What do I tend to believe about myself when I make mistakes?
What coping strategies helped me survive emotionally as a child?
Which of those strategies still serve me, and which now create disconnection?
When do I abandon myself emotionally?
What does emotional safety feel like in my body?
Which people or environments help me feel more grounded, accepted, and emotionally regulated?
What would a safe, emotionally attuned caregiver have said to me during difficult moments in childhood?
What does my inner child most need to hear right now?
What would it look like to respond to myself with curiosity instead of shame?
What boundaries might help me feel more emotionally safe?
In what ways am I already beginning to care for myself differently?
What small act of reparenting can I practice this week?

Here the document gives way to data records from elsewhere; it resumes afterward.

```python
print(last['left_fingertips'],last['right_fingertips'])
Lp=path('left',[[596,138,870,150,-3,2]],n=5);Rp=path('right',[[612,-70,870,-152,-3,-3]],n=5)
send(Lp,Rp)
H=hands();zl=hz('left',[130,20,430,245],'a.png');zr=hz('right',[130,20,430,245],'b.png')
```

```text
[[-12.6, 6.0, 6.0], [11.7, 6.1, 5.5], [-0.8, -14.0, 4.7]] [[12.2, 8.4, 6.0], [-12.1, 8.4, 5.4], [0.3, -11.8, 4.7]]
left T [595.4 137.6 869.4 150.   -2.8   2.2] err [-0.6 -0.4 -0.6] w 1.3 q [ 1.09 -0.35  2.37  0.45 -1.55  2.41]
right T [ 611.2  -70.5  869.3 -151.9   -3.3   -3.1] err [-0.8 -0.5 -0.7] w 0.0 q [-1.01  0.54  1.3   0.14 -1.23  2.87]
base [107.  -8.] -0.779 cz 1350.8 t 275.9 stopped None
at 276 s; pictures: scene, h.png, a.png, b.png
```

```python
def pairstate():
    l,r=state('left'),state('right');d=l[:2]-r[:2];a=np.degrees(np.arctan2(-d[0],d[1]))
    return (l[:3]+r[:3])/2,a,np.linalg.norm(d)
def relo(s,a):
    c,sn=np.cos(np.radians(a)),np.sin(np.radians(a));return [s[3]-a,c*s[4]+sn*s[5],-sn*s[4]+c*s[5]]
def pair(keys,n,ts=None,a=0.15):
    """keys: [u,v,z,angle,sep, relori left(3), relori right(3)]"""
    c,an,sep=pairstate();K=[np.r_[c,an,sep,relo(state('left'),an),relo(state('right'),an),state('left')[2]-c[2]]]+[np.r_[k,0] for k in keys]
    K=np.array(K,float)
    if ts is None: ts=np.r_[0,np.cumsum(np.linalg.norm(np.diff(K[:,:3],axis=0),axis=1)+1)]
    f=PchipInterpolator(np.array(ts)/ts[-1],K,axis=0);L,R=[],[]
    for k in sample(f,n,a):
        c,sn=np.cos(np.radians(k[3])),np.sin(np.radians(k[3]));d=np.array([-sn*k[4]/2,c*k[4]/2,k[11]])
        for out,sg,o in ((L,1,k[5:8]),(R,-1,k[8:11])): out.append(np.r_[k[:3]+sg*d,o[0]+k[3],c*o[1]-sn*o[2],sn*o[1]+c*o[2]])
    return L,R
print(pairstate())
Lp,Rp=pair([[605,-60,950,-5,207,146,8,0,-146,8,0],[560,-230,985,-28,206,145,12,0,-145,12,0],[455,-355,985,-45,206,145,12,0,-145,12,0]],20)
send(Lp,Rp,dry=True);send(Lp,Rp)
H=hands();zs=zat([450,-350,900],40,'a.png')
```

One of the deepest truths in attachment healing is this:
We become capable of offering ourselves what we repeatedly experience in safe, attuned relationships.
Therapy, emotionally healthy relationships, supportive communities, and compassionate self-awareness can all help create new internal experiences.
You do not have to become a perfect parent to your inner child.
You only need to begin responding differently than the voices that once taught you that your feelings, needs, or pain were too much.
Healing begins the moment you stop abandoning yourself emotionally.
And start becoming someone your inner child can slowly learn to trust.